Crockpot Goulash
The Kitchn | 12.12.2025 14:41
If I could have it my way, I’d spend the day cooking. I often envision a perfect scenario where my morning begins with coffee and breakfast, followed by a leisurely stroll to the grocery store. There, I gather delicious ingredients to bring home to create an incredible meal for my family to enjoy. Yes, this happens occasionally on the weekend, but my weeknights are anything but leisurely. There’s barely time to even think about dinner, let alone romanticize the process.
That’s why I rely on recipes that are delicious and efficient, think one-pan, one-pot, or slow cooker. I’ve got recipes like these tabbed everywhere. One of my family’s new favorites is crockpot coulash. It’s a cozy dish made with pantry and fridge staples like canned tomatoes, ground beef, and elbow macaroni.

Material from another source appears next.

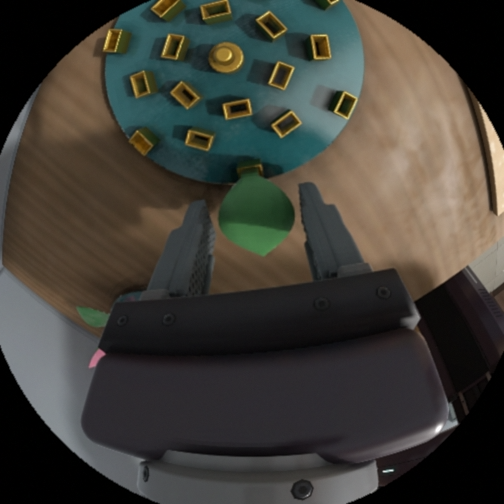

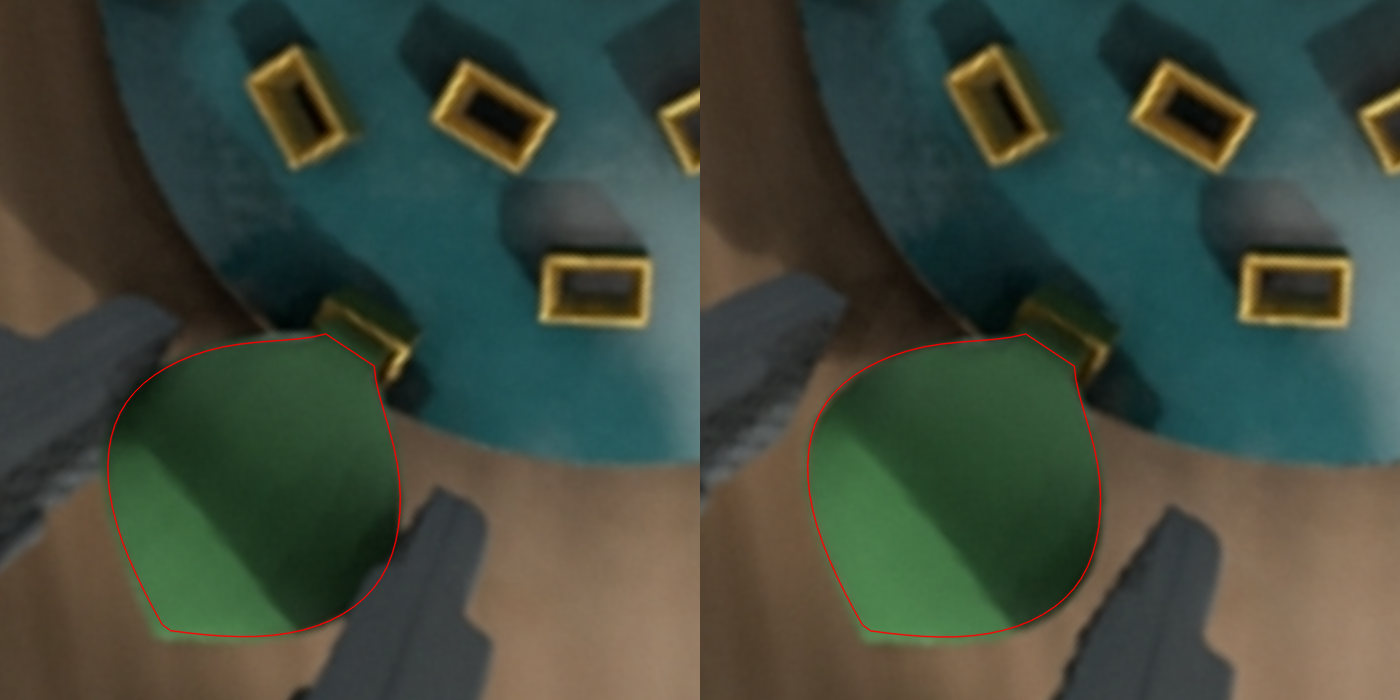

- It’s mostly hands-off. Aside from browning some ground beef and softening up some onions in a skillet, there’s not much cooking. Just add the remaining ingredients to the crockpot, set it to low, and let it do its thing.
- You can customize it. I’ve always considered recipes suggestions. You know your palate (and your family’s palate) best, so have fun and customize! Add your own spices and herbs, finish with a big glug of balsamic vinegar, or add a Parmesan cheese rind to season and flavor the dish as it cooks low and slow.
- Ground beef: Opt for 80% or 85%, which adds fat and also stands up well to the long cook time.
- Canned fire-roasted tomatoes: Brings in more flavor than just regular canned diced tomatoes.
- Garlic: I like the flavor of two minced cloves, but you can add more and even omit altogether based on your preference. I recommend skipping the pre-minced jarred versions; they’re convenient, but their flavor doesn’t compare to freshly minced.
- Onion: Usually I cook onion first to soften it a bit before adding my ground meat for browning. But for this recipe, I speed things up by cooking them together.
- Macaroni: Elbow macaroni is the most used pasta shape for goulash, and I agree it’s a good choice. If you’d like a different shape, go for it, but stick with something small so that it cooks evenly.
- Prep the sauce. Add diced tomatoes along with tomato sauce and paste, beef broth, Worcestershire sauce, garlic, and Italian seasoning to the crockpot. This will be the base of the goulash sauce.
- Brown the beef and soften the onion. Since most crockpots don’t have a “saute” feature, you’ll need to brown the beef and cook the onion separately on the stove. It only takes about 6 minutes, and then it’s ready for the slow cooker.
- Cook it low and slow. Set the crockpot to “low,” and you can go and get other things done.
- Add the pasta. The final step is adding the elbow macaroni about 45 minutes before you plan on eating the dish. If you’re not around, you can also cook the pasta separately and add it just before serving.